Para gatos, a resposta é ainda mais individualizada. Enquanto alguns apresentaram hipersensibilidade, há casos de patologias semelhantes que tiveram resposta completamente diferente. Gaedtke ajusta dose, concentração e proporção do óleo para cada caso: “O tutor de gato sabe que eles têm particularidades e entendem os ajustes”, diz.
Meisen, a “testemunha de Cannabis” atende animais silvestres. Já tratou um coelho e um bugio (espécie de macaco), ambos com dores crônicas e teve bons resultados. O casal vai tratar aves de um viveiro com problemas de ansiedade, que expressam arrancando as próprias penas.
Dos animais para a família
Apesar de tantos sucessos, Gaedtke faz o uso da Cannabis sem saber se pode ou se não pode. “Hoje estamos num limbo”, lamenta. O órgão que regulamenta os produtos usados pela classe não se posicionou sobre o uso da planta. A Anvisa autoriza o uso do Mevatyl para humanos, mas não cita o uso veterinário. Os conselhos regionais de medicina veterinária permitem em alguns estados, mas nunca apoiam ostensivamente o uso.
Depois de tantos casos de sucesso e pacientes beneficiados, Gaedtke incentiva ao máximo que quem tenha indicação para seu animal de estimação se informe e tire o preconceito de uma vez. Essa pode ser a forma para animar também os veterinários a prescreverem. Os motivos para a resistência vão da falta de informação, passando pelo medo de estarem fora da lei até o alto custo dos óleos.
De família alemã tradicional e cheia de tabus, ela vivia convidando a avó para fumar um baseado.
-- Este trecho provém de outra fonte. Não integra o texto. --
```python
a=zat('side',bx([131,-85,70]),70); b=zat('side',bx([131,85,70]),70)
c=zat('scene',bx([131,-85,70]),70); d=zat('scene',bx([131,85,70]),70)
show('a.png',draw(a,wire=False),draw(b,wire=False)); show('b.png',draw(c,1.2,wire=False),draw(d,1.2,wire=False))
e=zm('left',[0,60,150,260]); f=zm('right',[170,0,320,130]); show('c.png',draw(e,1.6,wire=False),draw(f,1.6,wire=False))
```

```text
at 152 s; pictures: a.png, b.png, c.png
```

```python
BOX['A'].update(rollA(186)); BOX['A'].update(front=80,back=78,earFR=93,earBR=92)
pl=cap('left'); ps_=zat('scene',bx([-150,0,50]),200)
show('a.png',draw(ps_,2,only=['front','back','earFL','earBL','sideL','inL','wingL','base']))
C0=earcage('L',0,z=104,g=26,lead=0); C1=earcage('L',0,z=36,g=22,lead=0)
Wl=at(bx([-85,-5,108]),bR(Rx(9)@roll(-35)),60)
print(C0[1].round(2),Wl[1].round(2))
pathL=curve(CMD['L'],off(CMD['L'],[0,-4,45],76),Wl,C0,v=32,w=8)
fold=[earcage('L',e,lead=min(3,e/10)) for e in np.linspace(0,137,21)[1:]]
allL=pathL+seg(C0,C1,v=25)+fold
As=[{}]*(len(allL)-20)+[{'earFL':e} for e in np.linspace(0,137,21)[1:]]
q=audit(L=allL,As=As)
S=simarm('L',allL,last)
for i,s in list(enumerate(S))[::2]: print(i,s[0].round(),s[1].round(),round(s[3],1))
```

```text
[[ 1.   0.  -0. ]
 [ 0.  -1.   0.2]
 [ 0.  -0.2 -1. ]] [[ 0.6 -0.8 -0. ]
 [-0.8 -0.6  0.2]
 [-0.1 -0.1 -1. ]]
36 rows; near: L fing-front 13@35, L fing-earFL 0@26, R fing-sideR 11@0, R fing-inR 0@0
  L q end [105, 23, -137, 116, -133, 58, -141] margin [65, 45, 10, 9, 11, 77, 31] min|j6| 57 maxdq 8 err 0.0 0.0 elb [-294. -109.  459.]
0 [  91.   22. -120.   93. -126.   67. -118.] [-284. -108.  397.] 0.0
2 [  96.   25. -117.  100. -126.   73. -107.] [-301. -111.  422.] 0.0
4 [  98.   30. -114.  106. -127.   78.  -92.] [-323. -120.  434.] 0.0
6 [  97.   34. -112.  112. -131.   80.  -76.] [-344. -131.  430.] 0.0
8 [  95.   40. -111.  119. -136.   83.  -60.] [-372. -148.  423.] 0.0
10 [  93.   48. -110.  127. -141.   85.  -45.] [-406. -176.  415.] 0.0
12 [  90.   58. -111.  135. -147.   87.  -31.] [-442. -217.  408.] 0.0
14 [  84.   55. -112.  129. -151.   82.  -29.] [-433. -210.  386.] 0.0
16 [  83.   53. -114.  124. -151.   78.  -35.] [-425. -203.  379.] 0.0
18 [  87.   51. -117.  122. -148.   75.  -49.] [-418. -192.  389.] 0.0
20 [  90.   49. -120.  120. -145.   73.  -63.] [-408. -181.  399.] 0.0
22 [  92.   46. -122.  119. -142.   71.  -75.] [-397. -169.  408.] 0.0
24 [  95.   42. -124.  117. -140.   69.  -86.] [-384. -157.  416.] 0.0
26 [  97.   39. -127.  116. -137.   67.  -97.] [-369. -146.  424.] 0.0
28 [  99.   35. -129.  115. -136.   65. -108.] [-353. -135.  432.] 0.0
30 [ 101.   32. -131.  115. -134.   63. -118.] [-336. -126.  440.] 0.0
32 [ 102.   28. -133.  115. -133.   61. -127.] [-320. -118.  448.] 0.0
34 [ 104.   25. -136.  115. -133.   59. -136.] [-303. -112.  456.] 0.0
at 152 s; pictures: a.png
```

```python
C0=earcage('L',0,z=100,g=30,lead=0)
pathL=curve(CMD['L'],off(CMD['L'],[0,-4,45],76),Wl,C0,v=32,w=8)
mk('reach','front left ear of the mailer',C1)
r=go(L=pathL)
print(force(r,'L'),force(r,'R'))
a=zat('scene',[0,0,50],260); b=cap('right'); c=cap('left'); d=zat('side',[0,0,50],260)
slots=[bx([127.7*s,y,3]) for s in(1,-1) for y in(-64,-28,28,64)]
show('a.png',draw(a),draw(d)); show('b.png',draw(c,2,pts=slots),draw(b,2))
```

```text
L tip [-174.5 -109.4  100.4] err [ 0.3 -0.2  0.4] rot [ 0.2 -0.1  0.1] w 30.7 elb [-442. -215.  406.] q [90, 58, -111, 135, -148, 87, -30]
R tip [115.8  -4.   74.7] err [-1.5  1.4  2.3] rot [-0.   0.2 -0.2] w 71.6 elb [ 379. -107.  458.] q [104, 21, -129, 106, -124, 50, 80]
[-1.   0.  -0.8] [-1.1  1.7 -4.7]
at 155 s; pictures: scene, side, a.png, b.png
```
Divertida, conta que a avó não gostava. Mas ela voltava e comentava sobre as histórias de sucesso, ansiosa para melhorar a pressão alta e a dor crônica da idosa. “Tá, marca uma consulta que eu uso”, a avó finalmente respondeu. Cannabis prescrita, passou a usar com bons resultados.
Aos poucos, a veterinária conseguiu convencer toda a família: a mãe usa para insônia, a sogra para dor no pulso que não a deixava dormir. Depois dos cursos e dos sucessos, Gaedtke se animou a convencer a família e assumir para todo mundo que usava Cannabis. Ela conta que o pai foi o mais resistente. Sua estratégia foi comprar o óleo, colocar na mesa e falar para tomar. “Se não tomar, você me deve R$300”, desafiou. Como não queria ficar no prejuízo, tomou. Durante algumas semanas, nenhuma notícia do pai. Afinal, vinte dias depois, ele cedeu e ligou para a filha: “parece que esse óleo funciona mesmo”.